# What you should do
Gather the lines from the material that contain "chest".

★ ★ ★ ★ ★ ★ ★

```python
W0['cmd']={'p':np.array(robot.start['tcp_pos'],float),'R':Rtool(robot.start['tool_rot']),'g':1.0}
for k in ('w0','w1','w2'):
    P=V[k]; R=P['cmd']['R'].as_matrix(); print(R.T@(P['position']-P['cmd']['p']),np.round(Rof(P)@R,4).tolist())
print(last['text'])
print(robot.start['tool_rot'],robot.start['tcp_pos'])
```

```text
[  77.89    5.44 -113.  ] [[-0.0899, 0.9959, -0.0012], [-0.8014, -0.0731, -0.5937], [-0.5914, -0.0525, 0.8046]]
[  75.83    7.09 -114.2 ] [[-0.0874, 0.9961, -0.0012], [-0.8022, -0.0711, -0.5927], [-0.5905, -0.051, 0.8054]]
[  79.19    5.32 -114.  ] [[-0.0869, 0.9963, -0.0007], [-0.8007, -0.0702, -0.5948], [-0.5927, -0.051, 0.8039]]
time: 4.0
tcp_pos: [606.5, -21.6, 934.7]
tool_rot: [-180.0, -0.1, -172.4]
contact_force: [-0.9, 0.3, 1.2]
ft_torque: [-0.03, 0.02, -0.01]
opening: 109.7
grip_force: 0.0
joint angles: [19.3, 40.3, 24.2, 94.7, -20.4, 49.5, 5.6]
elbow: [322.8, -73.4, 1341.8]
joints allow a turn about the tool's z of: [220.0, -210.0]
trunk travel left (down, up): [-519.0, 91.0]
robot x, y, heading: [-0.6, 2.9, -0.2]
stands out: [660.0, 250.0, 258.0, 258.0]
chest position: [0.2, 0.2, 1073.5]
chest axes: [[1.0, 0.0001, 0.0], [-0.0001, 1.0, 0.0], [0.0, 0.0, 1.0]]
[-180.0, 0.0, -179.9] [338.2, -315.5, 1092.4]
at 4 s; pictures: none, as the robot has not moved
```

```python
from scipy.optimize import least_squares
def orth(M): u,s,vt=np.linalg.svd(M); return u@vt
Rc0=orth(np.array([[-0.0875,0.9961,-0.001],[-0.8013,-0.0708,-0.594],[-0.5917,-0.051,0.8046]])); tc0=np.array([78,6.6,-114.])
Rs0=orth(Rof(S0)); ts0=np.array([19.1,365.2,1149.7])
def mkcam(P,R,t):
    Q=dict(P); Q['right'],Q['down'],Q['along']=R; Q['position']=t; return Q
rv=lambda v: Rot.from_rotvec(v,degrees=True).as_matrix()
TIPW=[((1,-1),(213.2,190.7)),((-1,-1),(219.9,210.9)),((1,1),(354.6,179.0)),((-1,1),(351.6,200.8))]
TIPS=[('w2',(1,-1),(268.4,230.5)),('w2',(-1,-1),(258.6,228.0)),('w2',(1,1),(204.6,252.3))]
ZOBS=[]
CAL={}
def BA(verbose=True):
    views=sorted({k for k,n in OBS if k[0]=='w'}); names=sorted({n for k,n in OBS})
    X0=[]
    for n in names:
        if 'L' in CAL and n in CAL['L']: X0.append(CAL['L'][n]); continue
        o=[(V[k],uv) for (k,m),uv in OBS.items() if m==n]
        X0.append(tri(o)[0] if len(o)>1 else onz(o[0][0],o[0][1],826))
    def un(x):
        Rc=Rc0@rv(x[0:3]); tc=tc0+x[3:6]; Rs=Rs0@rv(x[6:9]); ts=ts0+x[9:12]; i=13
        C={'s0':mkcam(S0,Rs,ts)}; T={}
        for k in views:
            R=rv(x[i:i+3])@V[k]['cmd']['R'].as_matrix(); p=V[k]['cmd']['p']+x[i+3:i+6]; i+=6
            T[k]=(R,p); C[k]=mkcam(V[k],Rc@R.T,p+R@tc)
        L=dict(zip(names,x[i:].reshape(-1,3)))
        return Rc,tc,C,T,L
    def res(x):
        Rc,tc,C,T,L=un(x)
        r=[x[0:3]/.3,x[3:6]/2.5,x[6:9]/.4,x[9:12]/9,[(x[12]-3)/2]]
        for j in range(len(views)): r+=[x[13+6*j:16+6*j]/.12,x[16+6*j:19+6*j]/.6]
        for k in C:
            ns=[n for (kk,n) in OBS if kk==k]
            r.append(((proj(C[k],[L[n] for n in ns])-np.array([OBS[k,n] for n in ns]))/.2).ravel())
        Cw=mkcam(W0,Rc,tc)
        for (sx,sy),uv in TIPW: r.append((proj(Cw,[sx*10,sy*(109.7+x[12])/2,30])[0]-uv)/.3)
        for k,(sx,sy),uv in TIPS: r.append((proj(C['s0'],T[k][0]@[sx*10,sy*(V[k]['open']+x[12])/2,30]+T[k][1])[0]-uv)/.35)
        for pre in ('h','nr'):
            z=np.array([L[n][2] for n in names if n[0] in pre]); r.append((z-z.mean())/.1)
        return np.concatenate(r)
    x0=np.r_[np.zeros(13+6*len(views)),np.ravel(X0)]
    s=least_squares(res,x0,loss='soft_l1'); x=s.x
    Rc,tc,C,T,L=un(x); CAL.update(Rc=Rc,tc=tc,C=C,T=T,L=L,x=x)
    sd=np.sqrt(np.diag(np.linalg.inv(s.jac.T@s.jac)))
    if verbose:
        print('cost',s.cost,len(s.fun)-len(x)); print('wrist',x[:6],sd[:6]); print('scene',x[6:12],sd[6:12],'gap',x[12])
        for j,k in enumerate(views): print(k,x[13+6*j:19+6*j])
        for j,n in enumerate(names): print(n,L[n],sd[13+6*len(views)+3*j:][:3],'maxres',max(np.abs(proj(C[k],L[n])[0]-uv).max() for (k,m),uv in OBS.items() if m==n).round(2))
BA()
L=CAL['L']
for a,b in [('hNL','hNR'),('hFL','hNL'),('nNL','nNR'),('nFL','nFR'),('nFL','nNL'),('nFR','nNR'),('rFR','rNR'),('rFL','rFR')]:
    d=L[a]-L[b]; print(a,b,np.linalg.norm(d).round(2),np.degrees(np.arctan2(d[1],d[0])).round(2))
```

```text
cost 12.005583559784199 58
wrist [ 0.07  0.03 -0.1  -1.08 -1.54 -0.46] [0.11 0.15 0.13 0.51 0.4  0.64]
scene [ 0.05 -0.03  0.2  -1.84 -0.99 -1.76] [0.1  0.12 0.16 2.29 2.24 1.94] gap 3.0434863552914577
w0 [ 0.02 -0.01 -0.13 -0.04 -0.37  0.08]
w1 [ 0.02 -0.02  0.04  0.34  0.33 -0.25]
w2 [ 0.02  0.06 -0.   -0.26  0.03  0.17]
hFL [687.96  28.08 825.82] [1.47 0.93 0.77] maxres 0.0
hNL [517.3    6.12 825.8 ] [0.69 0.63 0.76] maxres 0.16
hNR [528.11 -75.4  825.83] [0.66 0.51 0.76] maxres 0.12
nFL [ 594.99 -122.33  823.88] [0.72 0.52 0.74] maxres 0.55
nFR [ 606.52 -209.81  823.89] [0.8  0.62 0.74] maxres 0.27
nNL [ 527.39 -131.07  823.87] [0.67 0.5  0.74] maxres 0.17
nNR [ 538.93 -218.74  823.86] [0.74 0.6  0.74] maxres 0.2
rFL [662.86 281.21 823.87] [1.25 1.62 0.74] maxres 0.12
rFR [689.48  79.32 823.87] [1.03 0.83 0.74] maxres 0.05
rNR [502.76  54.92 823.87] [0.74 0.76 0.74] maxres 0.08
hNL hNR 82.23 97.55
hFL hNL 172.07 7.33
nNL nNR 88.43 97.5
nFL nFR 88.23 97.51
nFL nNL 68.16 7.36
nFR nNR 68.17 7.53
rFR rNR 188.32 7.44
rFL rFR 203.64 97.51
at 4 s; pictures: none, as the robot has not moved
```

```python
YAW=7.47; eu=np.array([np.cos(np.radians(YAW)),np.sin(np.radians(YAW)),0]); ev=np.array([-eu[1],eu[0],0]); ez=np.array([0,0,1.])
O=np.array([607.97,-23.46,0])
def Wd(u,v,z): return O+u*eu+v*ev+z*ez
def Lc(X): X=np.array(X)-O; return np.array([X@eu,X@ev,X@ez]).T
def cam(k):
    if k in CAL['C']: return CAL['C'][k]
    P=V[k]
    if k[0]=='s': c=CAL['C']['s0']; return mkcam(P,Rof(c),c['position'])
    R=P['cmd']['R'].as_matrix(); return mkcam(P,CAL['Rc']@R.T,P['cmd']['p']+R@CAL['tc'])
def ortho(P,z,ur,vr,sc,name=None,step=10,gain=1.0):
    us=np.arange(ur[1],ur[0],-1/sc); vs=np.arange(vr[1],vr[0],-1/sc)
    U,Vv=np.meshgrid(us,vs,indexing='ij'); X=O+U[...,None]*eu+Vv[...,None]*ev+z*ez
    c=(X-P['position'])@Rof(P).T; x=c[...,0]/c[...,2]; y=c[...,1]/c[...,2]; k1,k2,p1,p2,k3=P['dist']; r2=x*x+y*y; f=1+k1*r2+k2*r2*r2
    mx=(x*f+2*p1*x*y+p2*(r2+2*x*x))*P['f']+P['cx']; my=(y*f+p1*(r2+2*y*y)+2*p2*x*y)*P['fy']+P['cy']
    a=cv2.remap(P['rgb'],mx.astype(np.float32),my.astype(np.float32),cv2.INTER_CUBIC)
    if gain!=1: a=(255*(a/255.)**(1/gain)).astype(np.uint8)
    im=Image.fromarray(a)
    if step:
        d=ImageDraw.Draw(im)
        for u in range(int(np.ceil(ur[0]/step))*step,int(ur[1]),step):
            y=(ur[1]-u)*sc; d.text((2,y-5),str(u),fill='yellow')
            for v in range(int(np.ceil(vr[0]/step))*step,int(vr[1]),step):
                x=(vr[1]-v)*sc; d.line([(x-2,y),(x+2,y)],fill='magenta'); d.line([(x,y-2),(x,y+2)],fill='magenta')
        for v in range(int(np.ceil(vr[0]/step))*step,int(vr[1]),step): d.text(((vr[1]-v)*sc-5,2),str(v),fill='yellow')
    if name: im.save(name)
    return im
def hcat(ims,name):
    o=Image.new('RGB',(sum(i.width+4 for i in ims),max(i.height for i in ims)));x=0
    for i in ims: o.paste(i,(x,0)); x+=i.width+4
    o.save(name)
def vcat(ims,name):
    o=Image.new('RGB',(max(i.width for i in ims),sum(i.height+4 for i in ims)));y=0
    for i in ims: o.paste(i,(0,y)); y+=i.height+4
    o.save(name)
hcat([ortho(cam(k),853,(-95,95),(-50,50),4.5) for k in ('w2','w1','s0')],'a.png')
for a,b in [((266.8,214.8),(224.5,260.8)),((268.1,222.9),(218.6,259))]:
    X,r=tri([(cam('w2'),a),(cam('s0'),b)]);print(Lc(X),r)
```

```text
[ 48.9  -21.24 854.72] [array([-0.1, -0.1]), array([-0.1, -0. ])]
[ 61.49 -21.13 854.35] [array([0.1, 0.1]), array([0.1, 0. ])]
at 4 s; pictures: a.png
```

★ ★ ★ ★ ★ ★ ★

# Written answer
chest position: [0.2, 0.2, 1073.5]
chest axes: [[1.0, 0.0001, 0.0], [-0.0001, 1.0, 0.0], [0.0, 0.0, 1.0]]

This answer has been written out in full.